Cost optimization: reduce the TCO of your electric vehicles

28 Nov 2024

Managing a fleet of vehicles for a company involves many financial challenges, particularly when it comes to total cost of ownership (TCO). This key indicator measures all the costs associated with leasing and operating a vehicle. For a company managing a fleet, optimizing TCO is very important to reduce expenses, improve profitability and promote ecological choices such as switching to electric vehicles.

What is TCO and why is it important?

TCO is a comprehensive measure that encompasses not only the cost of leasing, but also operating costs such as maintenance, fuel or energy, as well as vehicle depreciation.

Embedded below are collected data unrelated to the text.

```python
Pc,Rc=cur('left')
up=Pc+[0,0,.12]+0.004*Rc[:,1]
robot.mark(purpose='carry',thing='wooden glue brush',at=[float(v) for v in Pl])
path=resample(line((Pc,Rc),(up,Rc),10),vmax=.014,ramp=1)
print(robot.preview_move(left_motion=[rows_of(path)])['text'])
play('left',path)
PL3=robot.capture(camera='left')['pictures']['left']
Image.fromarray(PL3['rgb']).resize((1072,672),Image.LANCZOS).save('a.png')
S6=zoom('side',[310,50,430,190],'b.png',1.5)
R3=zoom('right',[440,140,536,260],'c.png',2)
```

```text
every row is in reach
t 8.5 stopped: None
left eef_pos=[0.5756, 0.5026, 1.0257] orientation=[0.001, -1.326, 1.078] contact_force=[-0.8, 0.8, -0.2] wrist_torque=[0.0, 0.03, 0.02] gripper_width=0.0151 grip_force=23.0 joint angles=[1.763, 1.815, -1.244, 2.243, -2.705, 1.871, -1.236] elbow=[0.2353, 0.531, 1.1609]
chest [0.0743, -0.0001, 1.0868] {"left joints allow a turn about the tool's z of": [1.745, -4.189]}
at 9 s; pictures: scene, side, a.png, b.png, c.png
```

In a context of energy transition and CO2 emissions reduction, it is essential for companies to understand these costs over the entire life of a vehicle. This enables them to optimize investments and better plan the evolution of their fleets.

The acquisition costs of an electric vehicle and a combustion-powered vehicle are not comparable, but neither are their running costs! So, to compare the real cost of each, it makes sense to use the TCO method. As energy costs are much lower for an electric vehicle, the more it is used, the more advantageous the TCO will become over the entire period of use.

The benefits of electric vehicles in terms of total cost of ownership

In terms of TCO, electric vehicles offer major advantages over combustion-powered vehicles. Firstly, although the cost of leasing an electric vehicle may be higher, operating costs are significantly lower, particularly in terms of energy and maintenance. Electric vehicles don't require conventional fuel, and their simpler mechanical systems mean less maintenance. What's more, the more kilometers they cover, the more competitive the TCO of electric vehicles becomes. Indeed, the more an electric vehicle is driven, the lower the total cost of ownership thanks to energy savings. 

How does Smart Connect optimize the TCO of electric vehicles?

Smart Connect is an advanced telematics tool designed to help fleet managers reduce costs and maximize the efficiency of electric vehicles. Thanks to real-time data analysis, it can monitor and optimize energy use, anticipate maintenance needs and improve overall vehicle performance. For example, with Smart Connect, companies can monitor electricity consumption and adjust recharging strategies to take advantage of the lowest rates, or plan optimized routes based on kilometers traveled and available recharging stations.

Smart Connect: our tips for getting the most out of features

To maximize the benefits of Smart Connect, it's important to set up alerts and reports correctly. For example, fleet managers can set up notifications to inform them when vehicle loads reach a certain level, or when a vehicle is not being used optimally. We also recommend exploiting the historical data provided by Smart Connect to identify consumption patterns. This not only reduces energy costs, but also maximizes vehicle autonomy. Last but not least, it is essential to make drivers aware of these tools. Eco-responsible driving, coupled with the intelligent use of Smart Connect, can lead to significant savings.

Optimizing the TCO of electric vehicles represents not only an opportunity to cut costs, but also a concrete way of making a commitment to the ecological transition. Thanks to tools like Smart Connect, professionals can fully exploit the advantages of electric vehicles, optimize their fleet management and thus improve both their profitability and their environmental footprint. At Petit Forestier, we support this transition to a more sustainable future.